Month: January 2007

  • SharedRoute

    I’ve often thought I might do something like this: SharedRoute.

    They do a shuttle bus between Seattle, Olympia, and Portland. The bus runs on biodiesel. $10-$30, depending on where you’re headed. It’s not much cheaper than Amtrak, and they pick you up and drop you off at the Amtrak stations along the way, so the real benefit is that you can bring your pet (crated) or your bike without packing it up.

  • Climate Challenge

    Climate Challenge, a game where you set policy for the EU and try to reduce carbon emissions.

    See how well you do.

    My main gripe from a gameplay standpoint is that I met most of the goals and thought I was doing OK, but at the end of the game it told me I had caused the rise of extremist groups that would undo everything I accomplished. WTF? The other problem is that you can only do six things in a decade.
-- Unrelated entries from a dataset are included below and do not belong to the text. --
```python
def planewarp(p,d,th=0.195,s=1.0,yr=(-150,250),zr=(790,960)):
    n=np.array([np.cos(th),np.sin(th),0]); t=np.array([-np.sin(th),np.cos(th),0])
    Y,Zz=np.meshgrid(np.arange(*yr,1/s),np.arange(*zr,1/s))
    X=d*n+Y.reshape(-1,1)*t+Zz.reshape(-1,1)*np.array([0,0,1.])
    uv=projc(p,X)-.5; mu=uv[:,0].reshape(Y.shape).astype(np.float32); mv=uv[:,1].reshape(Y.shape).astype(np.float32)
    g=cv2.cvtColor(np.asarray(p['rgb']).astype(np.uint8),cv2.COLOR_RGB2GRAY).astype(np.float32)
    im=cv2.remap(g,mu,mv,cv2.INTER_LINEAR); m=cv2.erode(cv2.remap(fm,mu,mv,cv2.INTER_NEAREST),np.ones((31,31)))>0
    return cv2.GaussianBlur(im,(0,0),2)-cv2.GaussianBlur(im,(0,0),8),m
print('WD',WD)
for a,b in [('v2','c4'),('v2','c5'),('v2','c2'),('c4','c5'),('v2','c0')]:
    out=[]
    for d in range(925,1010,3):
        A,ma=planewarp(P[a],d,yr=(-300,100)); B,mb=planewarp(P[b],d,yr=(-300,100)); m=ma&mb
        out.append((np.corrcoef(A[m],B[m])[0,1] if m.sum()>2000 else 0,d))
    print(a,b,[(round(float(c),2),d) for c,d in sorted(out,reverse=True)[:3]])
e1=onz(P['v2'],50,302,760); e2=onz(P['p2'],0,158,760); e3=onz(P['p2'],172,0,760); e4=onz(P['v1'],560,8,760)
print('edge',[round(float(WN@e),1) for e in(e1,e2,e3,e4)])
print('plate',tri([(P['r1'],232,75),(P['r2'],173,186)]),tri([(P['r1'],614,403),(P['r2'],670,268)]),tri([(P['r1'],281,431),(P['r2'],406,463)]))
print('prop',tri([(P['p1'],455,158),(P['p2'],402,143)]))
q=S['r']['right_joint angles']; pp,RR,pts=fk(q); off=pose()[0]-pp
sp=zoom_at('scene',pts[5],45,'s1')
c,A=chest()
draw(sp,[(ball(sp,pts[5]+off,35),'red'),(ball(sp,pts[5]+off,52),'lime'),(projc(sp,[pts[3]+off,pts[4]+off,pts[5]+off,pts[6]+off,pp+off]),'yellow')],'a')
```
    Winning strategy: Develop nuclear power as early as you can and don’t do anything that’s cheap.

  • Van Update

    Today I checked the Vanagon’s fuel injectors. Two tests: Leak and spray pattern.

    The leak test: Turn the ignition on without starting (to pressurize the system), and let the injectors leak onto a paper towel. Only they didn’t leak, at all. If I’d let it sit for an hour or something, it might have been different…

    The spray pattern test was less than conclusive because I was doing this alone. I unplugged the coil from the alternator and tried to start, letting the injectors (two at a time) spray onto another piece of dry paper towel. Decent round patterns resulted. Then I bent over with my cigarette…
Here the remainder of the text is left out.